ただ、一つ問題なのはディド・ズマの影響力だろう。
長旅の邪魔になるとマズい……。
アベルはコステロに聞いた。
「なぁ。命を助けてやったんだから教えろよ。ディド・ズマってどんな人なの」
「はぁ? なんでオメーそんなことも知らないんだ。亜人界や魔獣界を旅していりゃあ、いろんな街で聞いているだろ」
「いいから教えてくれよ。俺たち田舎者の世間知らずなんだよ」
「けっ。まぁ度胸は認めてやるよ。あのな。ディド・ズマ様っていったら由緒正しい傭兵団の頭領。傭兵の王様だ」
アベルは失笑を堪えた。
――傭兵の王って何だよ……。
傭兵に正統も馬の骨もあるもんか。
腕っ節だけの世界だろうがよ。
コステロは得意になって説明を続ける。
「ディド・ズマ様は父親も傭兵団の団長。後を継いで傭兵団を率いて、亜人界に利権や領土を得た。
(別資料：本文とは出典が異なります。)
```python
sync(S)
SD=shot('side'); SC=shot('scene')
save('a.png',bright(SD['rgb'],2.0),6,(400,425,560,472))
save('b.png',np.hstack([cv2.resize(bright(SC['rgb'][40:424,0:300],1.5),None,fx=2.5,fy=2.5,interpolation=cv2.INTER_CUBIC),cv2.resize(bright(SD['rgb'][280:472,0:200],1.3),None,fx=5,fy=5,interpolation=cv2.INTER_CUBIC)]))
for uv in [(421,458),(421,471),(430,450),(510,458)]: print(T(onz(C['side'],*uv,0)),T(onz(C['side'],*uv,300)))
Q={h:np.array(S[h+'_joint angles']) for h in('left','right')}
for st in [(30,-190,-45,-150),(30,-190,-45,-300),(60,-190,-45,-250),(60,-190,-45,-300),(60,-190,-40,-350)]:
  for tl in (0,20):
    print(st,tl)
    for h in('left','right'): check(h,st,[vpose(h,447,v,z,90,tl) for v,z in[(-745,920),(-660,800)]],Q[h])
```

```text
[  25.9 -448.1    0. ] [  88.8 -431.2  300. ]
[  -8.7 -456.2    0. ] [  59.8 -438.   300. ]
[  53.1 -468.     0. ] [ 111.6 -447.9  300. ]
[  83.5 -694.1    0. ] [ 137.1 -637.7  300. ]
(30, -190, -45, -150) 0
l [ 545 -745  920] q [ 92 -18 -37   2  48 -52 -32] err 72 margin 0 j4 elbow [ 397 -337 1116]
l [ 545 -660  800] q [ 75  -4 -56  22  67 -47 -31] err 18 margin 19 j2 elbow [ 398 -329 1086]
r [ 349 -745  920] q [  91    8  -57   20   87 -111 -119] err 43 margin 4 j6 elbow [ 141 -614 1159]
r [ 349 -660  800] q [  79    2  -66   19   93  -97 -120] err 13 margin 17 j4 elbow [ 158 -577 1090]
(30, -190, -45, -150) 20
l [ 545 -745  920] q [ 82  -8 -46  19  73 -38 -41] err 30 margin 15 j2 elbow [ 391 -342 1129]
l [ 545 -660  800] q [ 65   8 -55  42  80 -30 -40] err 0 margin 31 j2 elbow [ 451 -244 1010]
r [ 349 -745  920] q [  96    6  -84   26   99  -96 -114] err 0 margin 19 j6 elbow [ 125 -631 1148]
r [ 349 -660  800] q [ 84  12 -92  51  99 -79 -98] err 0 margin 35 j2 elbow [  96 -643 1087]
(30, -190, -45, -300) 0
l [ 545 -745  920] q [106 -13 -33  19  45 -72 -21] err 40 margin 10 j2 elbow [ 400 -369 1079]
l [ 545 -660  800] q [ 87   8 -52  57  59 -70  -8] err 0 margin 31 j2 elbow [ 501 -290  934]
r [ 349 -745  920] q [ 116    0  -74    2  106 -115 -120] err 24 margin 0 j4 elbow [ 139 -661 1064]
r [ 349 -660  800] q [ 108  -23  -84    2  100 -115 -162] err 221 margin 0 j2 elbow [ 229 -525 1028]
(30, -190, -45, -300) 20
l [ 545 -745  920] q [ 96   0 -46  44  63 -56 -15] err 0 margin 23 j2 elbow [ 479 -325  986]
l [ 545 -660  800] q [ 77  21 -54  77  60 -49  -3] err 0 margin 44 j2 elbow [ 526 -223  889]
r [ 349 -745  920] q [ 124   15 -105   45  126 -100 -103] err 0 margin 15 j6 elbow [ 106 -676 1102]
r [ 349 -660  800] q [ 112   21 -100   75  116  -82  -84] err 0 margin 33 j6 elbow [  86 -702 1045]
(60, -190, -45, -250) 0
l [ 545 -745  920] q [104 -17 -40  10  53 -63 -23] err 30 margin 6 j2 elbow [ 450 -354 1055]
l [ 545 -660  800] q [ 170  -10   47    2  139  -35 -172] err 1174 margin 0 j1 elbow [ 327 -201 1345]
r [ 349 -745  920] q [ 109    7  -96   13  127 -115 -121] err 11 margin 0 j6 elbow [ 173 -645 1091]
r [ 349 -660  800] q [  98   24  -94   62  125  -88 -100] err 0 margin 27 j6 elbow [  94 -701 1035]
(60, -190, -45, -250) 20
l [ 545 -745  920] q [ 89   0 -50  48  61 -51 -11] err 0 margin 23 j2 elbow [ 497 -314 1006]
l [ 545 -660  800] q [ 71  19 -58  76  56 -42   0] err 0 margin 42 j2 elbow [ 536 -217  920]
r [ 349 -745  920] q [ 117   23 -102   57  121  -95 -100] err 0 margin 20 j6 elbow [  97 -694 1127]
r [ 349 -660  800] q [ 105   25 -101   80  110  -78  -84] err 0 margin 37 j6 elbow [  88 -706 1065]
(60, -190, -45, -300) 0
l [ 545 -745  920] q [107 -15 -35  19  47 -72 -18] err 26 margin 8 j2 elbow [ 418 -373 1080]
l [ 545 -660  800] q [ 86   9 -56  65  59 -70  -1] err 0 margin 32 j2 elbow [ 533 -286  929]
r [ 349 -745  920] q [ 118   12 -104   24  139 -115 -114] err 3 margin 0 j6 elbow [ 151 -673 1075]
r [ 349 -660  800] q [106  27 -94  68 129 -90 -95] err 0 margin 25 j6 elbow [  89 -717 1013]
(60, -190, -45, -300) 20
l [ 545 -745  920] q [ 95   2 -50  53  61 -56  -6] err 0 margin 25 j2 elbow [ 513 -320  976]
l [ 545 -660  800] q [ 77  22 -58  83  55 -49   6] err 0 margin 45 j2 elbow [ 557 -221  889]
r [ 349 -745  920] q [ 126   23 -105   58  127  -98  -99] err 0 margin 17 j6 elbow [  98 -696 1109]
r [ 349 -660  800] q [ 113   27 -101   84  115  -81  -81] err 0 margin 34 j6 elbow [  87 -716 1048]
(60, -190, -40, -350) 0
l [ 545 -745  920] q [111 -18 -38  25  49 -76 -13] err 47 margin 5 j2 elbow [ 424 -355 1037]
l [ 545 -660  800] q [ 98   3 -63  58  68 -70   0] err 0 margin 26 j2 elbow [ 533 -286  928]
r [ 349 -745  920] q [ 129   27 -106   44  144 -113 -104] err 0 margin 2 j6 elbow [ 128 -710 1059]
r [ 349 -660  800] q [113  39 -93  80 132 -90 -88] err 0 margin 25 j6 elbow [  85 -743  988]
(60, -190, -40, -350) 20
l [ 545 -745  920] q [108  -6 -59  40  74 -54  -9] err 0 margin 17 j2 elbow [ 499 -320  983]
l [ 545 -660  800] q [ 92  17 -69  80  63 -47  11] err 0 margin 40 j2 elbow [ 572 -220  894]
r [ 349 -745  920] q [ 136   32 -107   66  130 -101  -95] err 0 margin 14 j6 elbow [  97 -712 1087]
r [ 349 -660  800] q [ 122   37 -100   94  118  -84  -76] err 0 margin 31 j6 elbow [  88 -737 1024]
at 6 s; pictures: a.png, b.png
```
今は王道国に協力して新しい国を造る許可まで得ておられる。もうじき王様になる人だ。だから、傭兵王って呼ばれてもいる。
で、ザラ様はディド・ズマ様の弟分。ここで砂金を採掘して上納している。あと半年も掘っていれば金貨数万枚に相当する金が溜まる。それを持って帰参すりゃあ、ザラ様は幹部に取り立てていただけるってわけだ。
アベル。お前、見どころあるぜ。なんだったらザラ様に俺が口添えしてやろうか? 治療魔術師なら、すぐに側近にだってなれるかもしれねぇぞ」
「いや。俺たち旅の途中なんだよ……」
アベルは構造を理解した。
こんな地の果てみたいな密林まで手を伸ばすのは、ろくでもない欲塗れの悪党ぐらいだ。
金は人を呼ぶ。
人は戦力になる。
ディド・ズマという男のために砂金を採掘しているのがザラというわけだ。
アベルは怒りが込み上げて来る。
――ふざけた野郎どもだ。
てめぇらの出世のために砂金を掘っていて、
魔獣に邪魔されているから俺らに狩れだと?
なんだ、こいつら……。
モーンケはアベルとコステロの遣り取りを聞いていた。
兄のロペスに小声で耳打ちする。
「兄貴。金貨数万枚だとよ……」
「ふん。軍資金か」
「俺たち金をほとんど持ってねぇ。欲しいな」
モーンケが軽薄に笑う。
ロペスの張り出した額の下にある青い瞳が怒りの色を浮かべる。
「王道国に協力する傭兵の一味というのなら、容赦するわけにはいかないな」
「ひひっ」
アベルはモーンケが悪そうに笑うのを見て嫌な予感がする。
モーンケがあんな顔をする時、大抵ろくでもないことを考えているのは知っている。